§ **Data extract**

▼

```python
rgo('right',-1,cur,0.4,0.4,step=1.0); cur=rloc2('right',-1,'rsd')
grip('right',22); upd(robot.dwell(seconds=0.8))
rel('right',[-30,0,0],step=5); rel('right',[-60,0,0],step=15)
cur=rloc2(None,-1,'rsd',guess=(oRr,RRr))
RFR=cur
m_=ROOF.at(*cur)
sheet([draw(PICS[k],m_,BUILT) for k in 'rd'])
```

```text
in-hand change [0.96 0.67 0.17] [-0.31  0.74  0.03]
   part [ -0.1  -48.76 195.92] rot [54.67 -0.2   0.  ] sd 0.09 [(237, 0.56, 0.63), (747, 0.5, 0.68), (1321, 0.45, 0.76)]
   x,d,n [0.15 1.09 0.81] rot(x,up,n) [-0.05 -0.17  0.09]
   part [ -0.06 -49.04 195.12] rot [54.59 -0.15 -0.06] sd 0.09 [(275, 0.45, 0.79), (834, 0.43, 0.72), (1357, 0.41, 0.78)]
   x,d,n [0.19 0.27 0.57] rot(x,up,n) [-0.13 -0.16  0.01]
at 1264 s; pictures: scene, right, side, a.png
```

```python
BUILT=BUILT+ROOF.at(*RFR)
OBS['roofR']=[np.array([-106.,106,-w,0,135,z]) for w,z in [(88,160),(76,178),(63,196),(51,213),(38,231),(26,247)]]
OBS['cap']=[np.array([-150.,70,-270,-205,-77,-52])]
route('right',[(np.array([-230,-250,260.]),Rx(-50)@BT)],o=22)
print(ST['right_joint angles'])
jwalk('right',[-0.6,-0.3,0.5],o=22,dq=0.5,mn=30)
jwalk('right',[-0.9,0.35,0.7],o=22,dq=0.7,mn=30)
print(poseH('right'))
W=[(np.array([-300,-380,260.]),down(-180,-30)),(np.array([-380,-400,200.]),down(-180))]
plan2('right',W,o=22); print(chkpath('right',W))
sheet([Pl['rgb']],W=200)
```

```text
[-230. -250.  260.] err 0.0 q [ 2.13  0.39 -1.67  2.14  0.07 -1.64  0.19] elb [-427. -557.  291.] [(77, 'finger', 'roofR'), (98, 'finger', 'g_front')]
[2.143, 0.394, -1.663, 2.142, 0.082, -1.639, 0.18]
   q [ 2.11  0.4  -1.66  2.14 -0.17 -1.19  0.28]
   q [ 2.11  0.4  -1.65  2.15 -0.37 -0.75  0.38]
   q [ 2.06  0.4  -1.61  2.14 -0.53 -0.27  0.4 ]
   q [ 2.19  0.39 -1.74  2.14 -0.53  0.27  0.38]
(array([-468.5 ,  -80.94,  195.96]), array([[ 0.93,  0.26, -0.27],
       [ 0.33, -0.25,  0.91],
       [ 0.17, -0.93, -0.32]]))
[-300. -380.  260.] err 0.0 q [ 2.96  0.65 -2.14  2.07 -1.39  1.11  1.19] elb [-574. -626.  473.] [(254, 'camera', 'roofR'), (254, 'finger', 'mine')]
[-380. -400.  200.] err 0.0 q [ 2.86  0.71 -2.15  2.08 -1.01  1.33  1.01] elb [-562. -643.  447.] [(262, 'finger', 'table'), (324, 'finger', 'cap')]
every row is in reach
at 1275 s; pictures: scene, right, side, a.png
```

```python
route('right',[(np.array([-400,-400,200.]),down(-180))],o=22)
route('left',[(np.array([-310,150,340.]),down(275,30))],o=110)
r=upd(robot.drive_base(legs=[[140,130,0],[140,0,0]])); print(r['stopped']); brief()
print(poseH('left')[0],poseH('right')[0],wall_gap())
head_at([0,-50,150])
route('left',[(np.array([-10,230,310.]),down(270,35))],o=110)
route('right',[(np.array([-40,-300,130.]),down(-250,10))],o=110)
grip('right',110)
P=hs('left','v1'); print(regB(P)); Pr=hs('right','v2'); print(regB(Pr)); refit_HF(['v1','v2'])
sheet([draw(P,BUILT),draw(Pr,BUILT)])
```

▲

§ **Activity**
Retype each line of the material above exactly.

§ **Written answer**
```python
rgo('right',-1,cur,0.4,0.4,step=1.0); cur=rloc2('right',-1,'rsd')
grip('right',22); upd(robot.dwell(seconds=0.8))
rel('right',[-30,0,0],step=5); rel('right',[-60,0,0],step=15)
cur=rloc2(None,-1,'rsd',guess=(oRr,RRr))
RFR=cur
m_=ROOF.at(*cur)
sheet([draw(PICS[k],m_,BUILT) for k in 'rd'])
```

```text
in-hand change [0.96 0.67 0.17] [-0.31  0.74  0.03]
   part [ -0.1  -48.76 195.92] rot [54.67 -0.2   0.  ] sd 0.09 [(237, 0.56, 0.63), (747, 0.5, 0.68), (1321, 0.45, 0.76)]
   x,d,n [0.15 1.09 0.81] rot(x,up,n) [-0.05 -0.17  0.09]
   part [ -0.06 -49.04 195.12] rot [54.59 -0.15 -0.06] sd 0.09 [(275, 0.45, 0.79), (834, 0.43, 0.72), (1357, 0.41, 0.78)]
   x,d,n [0.19 0.27 0.57] rot(x,up,n) [-0.13 -0.16  0.01]
at 1264 s; pictures: scene, right, side, a.png
```

```python
BUILT=BUILT+ROOF.at(*RFR)
OBS['roofR']=[np.array([-106.,106,-w,0,135,z]) for w,z in [(88,160),(76,178),(63,196),(51,213),(38,231),(26,247)]]
OBS['cap']=[np.array([-150.,70,-270,-205,-77,-52])]
route('right',[(np.array([-230,-250,260.]),Rx(-50)@BT)],o=22)
print(ST['right_joint angles'])
jwalk('right',[-0.6,-0.3,0.5],o=22,dq=0.5,mn=30)
jwalk('right',[-0.9,0.35,0.7],o=22,dq=0.7,mn=30)
print(poseH('right'))
W=[(np.array([-300,-380,260.]),down(-180,-30)),(np.array([-380,-400,200.]),down(-180))]
plan2('right',W,o=22); print(chkpath('right',W))
sheet([Pl['rgb']],W=200)
```

```text
[-230. -250.  260.] err 0.0 q [ 2.13  0.39 -1.67  2.14  0.07 -1.64  0.19] elb [-427. -557.  291.] [(77, 'finger', 'roofR'), (98, 'finger', 'g_front')]
[2.143, 0.394, -1.663, 2.142, 0.082, -1.639, 0.18]
   q [ 2.11  0.4  -1.66  2.14 -0.17 -1.19  0.28]
   q [ 2.11  0.4  -1.65  2.15 -0.37 -0.75  0.38]
   q [ 2.06  0.4  -1.61  2.14 -0.53 -0.27  0.4 ]
   q [ 2.19  0.39 -1.74  2.14 -0.53  0.27  0.38]
(array([-468.5 ,  -80.94,  195.96]), array([[ 0.93,  0.26, -0.27],
       [ 0.33, -0.25,  0.91],
       [ 0.17, -0.93, -0.32]]))
[-300. -380.  260.] err 0.0 q [ 2.96  0.65 -2.14  2.07 -1.39  1.11  1.19] elb [-574. -626.  473.] [(254, 'camera', 'roofR'), (254, 'finger', 'mine')]
[-380. -400.  200.] err 0.0 q [ 2.86  0.71 -2.15  2.08 -1.01  1.33  1.01] elb [-562. -643.  447.] [(262, 'finger', 'table'), (324, 'finger', 'cap')]
every row is in reach
at 1275 s; pictures: scene, right, side, a.png
```

```python
route('right',[(np.array([-400,-400,200.]),down(-180))],o=22)
route('left',[(np.array([-310,150,340.]),down(275,30))],o=110)
r=upd(robot.drive_base(legs=[[140,130,0],[140,0,0]])); print(r['stopped']); brief()
print(poseH('left')[0],poseH('right')[0],wall_gap())
head_at([0,-50,150])
route('left',[(np.array([-10,230,310.]),down(270,35))],o=110)
route('right',[(np.array([-40,-300,130.]),down(-250,10))],o=110)
grip('right',110)
P=hs('left','v1'); print(regB(P)); Pr=hs('right','v2'); print(regB(Pr)); refit_HF(['v1','v2'])
sheet([draw(P,BUILT),draw(Pr,BUILT)])
```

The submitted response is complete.